NEW YORK (Reuters) - Billionaire investor Bill Ackman’s Pershing Square Capital Management is offering its hedge fund clients new fee arrangements following a second straight year of losses, according to a letter to investors on Thursday seen by Reuters.
Known for making big, concentrated bets on stocks and agitating for them publicly, Pershing Square will offer starting Jan. 1 a new share class to existing and future clients in which it will not charge any performance fee on gains less than 5 percent; after that, the performance fee will be 30 percent.
Current investors are being offered a one-time chance to opt into the new cost scheme. The new share class is in response to requests from existing clients, including a large pension fund, according to a person familiar with the situation.

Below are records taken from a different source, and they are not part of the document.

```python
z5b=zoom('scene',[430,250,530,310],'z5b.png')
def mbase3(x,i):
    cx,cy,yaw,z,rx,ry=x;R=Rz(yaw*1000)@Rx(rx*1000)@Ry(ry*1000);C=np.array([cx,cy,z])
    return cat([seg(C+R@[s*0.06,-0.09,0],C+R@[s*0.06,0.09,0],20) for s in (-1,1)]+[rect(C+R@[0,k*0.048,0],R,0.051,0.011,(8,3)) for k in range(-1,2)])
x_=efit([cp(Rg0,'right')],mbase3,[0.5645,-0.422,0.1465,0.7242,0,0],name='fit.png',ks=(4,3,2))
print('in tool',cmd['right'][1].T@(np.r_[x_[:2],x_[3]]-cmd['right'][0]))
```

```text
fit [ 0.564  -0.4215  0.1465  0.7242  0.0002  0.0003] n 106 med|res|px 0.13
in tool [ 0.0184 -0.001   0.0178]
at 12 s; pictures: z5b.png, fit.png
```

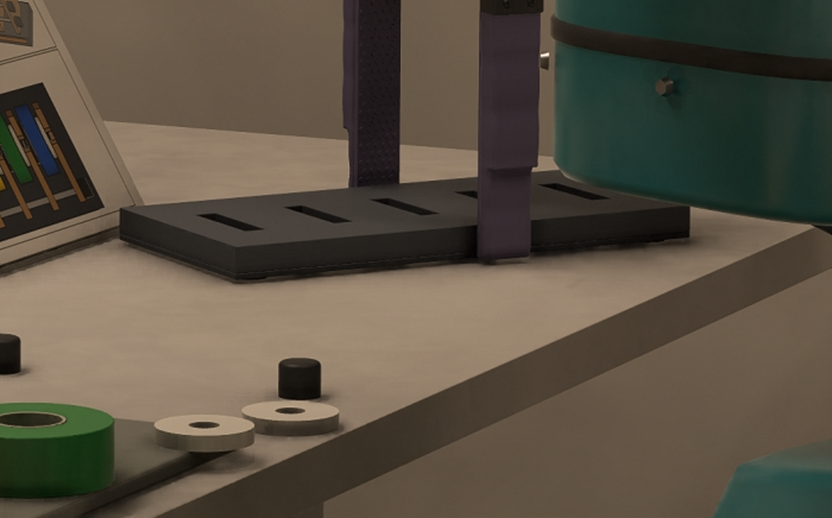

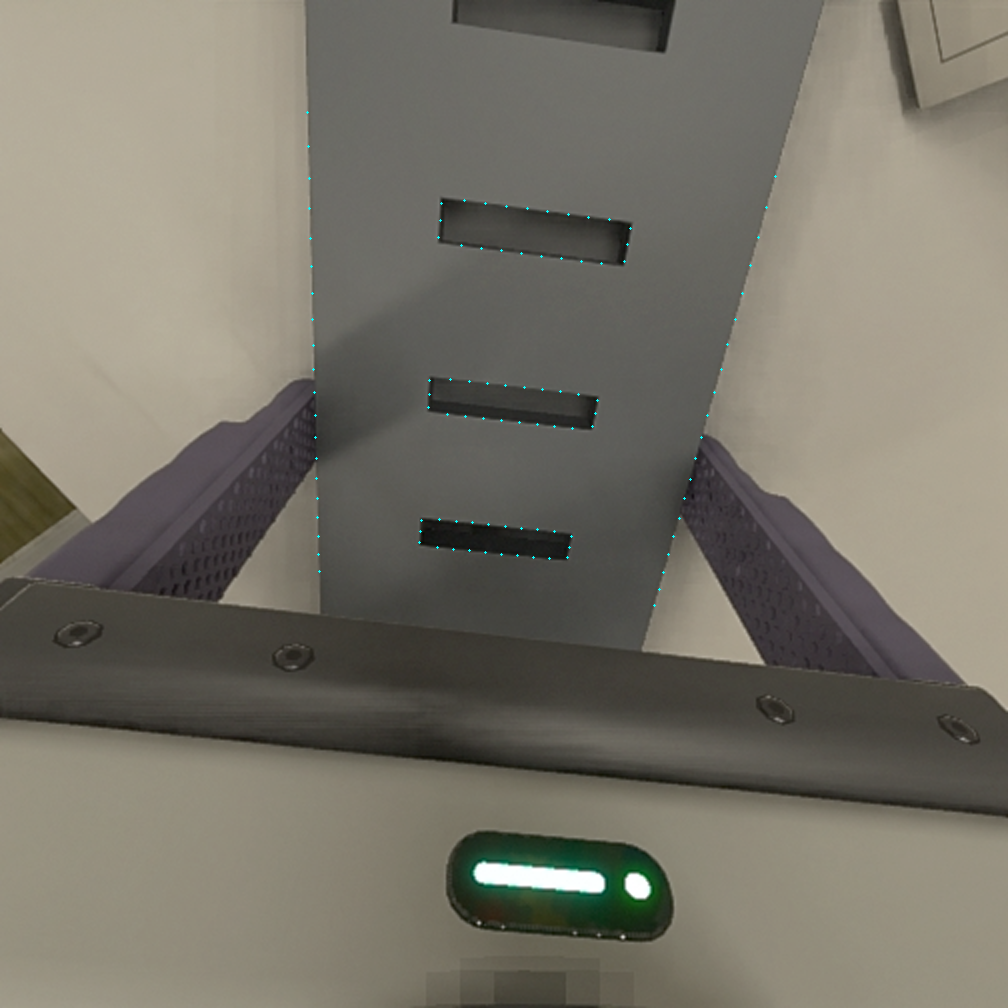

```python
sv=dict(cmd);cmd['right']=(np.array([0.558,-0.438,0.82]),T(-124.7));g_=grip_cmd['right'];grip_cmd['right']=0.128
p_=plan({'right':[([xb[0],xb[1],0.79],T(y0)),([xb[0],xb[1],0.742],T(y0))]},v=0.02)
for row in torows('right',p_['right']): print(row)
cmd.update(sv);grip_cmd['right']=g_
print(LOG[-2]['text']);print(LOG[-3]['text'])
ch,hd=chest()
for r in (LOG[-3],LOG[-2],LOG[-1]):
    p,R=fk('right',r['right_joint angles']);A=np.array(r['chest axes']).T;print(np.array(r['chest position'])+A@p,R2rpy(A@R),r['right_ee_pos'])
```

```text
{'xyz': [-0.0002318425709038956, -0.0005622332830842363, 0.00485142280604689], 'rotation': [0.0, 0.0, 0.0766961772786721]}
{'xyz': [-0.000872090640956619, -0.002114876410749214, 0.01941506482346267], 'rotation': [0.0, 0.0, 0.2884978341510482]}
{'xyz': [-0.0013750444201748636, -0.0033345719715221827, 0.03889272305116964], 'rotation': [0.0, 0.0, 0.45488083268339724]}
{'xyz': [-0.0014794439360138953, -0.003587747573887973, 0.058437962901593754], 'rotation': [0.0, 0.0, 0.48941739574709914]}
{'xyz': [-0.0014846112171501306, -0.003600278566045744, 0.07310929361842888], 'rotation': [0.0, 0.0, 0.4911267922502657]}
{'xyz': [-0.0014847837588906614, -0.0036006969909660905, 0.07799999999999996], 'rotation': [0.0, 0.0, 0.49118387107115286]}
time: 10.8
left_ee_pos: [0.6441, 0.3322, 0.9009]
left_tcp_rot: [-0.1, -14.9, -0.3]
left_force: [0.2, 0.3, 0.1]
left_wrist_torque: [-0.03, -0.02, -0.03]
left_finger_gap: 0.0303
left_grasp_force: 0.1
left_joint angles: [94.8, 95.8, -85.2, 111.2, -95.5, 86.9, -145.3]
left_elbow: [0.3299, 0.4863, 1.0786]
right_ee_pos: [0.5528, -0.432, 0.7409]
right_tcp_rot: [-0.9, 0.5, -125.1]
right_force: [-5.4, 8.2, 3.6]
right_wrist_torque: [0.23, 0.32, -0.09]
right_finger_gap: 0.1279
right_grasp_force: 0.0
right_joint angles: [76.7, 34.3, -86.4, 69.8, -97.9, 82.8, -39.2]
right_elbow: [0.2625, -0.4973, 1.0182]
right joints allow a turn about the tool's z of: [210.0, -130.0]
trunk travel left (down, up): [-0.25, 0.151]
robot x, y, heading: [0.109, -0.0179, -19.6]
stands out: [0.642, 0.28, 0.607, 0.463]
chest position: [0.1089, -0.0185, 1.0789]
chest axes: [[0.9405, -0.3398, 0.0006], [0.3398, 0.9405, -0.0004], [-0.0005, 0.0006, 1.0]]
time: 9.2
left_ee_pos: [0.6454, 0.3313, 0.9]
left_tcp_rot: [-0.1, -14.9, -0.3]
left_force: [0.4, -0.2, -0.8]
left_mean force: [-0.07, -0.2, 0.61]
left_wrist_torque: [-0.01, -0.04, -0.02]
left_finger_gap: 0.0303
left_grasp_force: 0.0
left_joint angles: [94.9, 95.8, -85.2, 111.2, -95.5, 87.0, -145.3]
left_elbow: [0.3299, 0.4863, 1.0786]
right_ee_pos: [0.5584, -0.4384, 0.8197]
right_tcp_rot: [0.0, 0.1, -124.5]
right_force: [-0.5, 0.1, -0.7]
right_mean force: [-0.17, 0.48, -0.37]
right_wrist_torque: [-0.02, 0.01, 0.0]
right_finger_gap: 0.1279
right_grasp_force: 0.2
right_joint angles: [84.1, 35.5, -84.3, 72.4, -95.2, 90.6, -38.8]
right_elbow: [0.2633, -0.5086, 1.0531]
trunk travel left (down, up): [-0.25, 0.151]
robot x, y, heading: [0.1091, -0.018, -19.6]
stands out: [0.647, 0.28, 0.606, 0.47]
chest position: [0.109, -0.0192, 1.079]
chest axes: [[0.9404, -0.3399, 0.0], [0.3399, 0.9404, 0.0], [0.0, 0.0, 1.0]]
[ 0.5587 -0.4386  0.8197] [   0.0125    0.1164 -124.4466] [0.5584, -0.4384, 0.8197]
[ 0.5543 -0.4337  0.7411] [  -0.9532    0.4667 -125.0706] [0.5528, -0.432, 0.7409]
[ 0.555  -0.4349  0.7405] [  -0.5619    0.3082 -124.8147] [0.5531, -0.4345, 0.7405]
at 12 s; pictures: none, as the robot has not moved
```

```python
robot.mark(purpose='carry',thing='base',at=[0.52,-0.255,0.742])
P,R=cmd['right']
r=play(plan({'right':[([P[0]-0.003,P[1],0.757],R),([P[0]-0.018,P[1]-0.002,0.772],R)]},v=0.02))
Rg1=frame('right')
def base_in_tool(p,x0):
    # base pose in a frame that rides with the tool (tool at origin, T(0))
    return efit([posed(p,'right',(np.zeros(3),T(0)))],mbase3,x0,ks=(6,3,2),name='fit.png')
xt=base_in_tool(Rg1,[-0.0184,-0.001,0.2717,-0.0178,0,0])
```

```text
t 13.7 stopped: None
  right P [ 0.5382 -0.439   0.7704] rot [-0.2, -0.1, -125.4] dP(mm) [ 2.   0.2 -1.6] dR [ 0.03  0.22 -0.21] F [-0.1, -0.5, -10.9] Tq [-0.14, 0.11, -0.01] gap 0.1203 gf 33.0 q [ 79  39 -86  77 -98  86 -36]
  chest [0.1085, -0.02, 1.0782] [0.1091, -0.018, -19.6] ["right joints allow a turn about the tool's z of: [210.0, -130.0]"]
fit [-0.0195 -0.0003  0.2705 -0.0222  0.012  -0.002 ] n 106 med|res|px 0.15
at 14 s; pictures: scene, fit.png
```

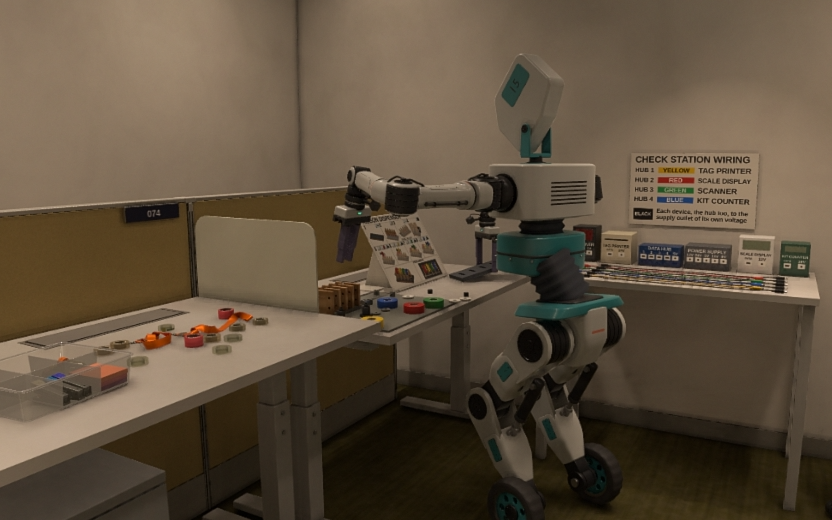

“The fee arrangement was designed to accommodate certain investors that expressed interest in retaining a greater share of returns in low to moderate return scenarios in return for rewarding us with a greater share of returns in higher return scenarios,” Pershing Square wrote in the letter.
A spokesman for Pershing Square declined to comment.
Investors have the option to stay with the old system, where the fund charges 20 percent on all positive returns, long the industry standard. The firm will continue to charge a 1.5 percent management fee for all share classes, and clients are not charged performance fees for investment gains below previous losses on their capital, a so-called high-water mark.
The math works out so that investors in the new share class will get a fee break should Pershing Square gain less than 15 percent but face increased costs above that. Pershing Square has averaged gains of about 15 percent net of fees since inception in 2004.
The issue is moot for now: The firm’s flagship Pershing Square International Ltd fund is down 17.4 percent this year through Oct. 11, according to private performance information seen by Reuters. The same fund fell 16.6 percent in 2015 due to losing bets on pharmaceutical firm Valeant (VRX.TO) and dietary supplements maker Herbalife (HLF.N).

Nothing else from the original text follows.